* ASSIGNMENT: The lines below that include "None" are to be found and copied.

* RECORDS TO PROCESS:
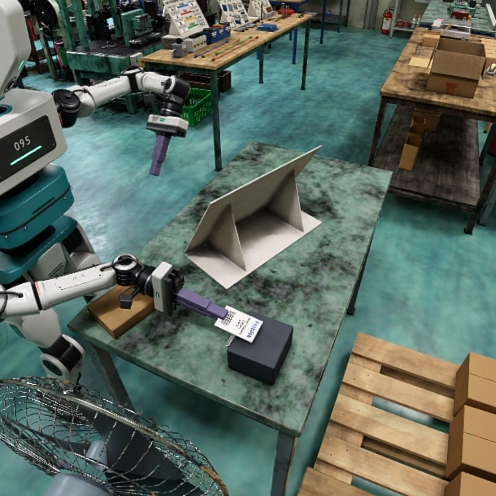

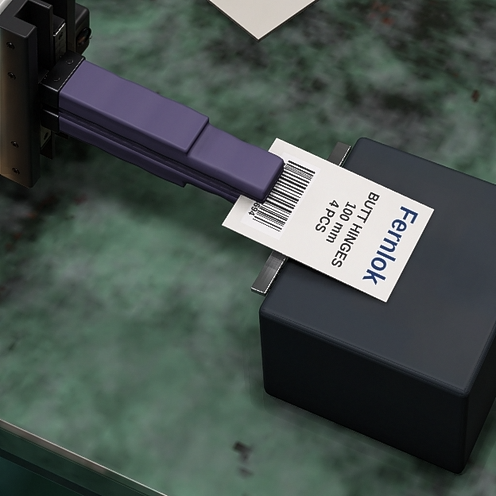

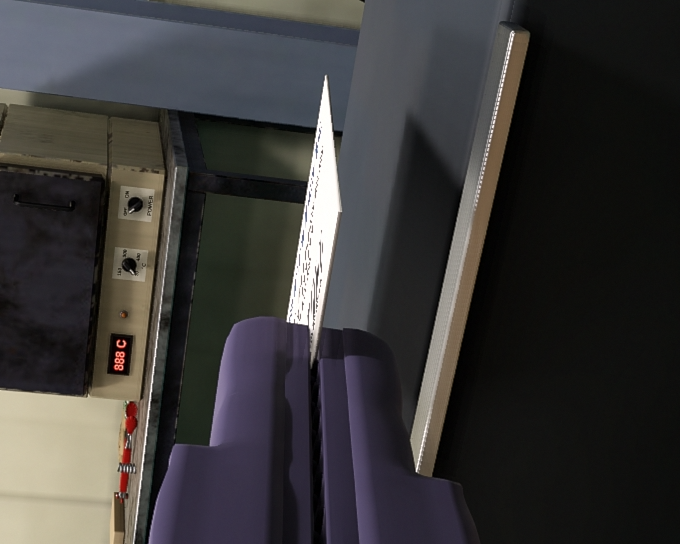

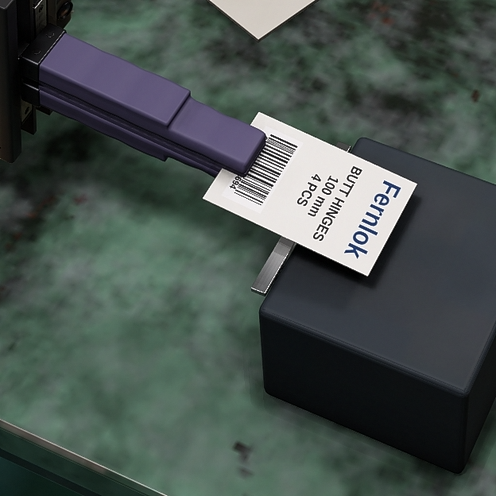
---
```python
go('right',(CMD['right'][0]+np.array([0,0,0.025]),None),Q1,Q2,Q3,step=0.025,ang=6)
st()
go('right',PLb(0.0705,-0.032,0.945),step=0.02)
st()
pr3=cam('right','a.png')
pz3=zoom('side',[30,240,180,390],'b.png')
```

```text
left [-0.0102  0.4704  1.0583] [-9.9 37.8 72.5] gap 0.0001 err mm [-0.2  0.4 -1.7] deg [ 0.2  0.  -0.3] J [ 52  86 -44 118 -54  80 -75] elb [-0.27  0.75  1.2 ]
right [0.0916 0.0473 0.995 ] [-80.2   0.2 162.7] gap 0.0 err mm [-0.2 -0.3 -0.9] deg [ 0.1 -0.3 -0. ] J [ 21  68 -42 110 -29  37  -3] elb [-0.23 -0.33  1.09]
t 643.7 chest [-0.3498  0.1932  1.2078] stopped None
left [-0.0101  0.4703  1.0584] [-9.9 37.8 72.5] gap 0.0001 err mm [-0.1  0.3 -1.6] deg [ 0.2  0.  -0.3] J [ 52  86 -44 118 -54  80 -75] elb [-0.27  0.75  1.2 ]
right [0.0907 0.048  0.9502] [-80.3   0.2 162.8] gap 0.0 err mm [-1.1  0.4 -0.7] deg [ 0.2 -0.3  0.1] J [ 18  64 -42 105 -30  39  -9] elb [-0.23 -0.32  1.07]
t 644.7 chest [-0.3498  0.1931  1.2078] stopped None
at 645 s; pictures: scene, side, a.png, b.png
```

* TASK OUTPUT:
go('right',(CMD['right'][0]+np.array([0,0,0.025]),None),Q1,Q2,Q3,step=0.025,ang=6)
t 643.7 chest [-0.3498  0.1932  1.2078] stopped None
t 644.7 chest [-0.3498  0.1931  1.2078] stopped None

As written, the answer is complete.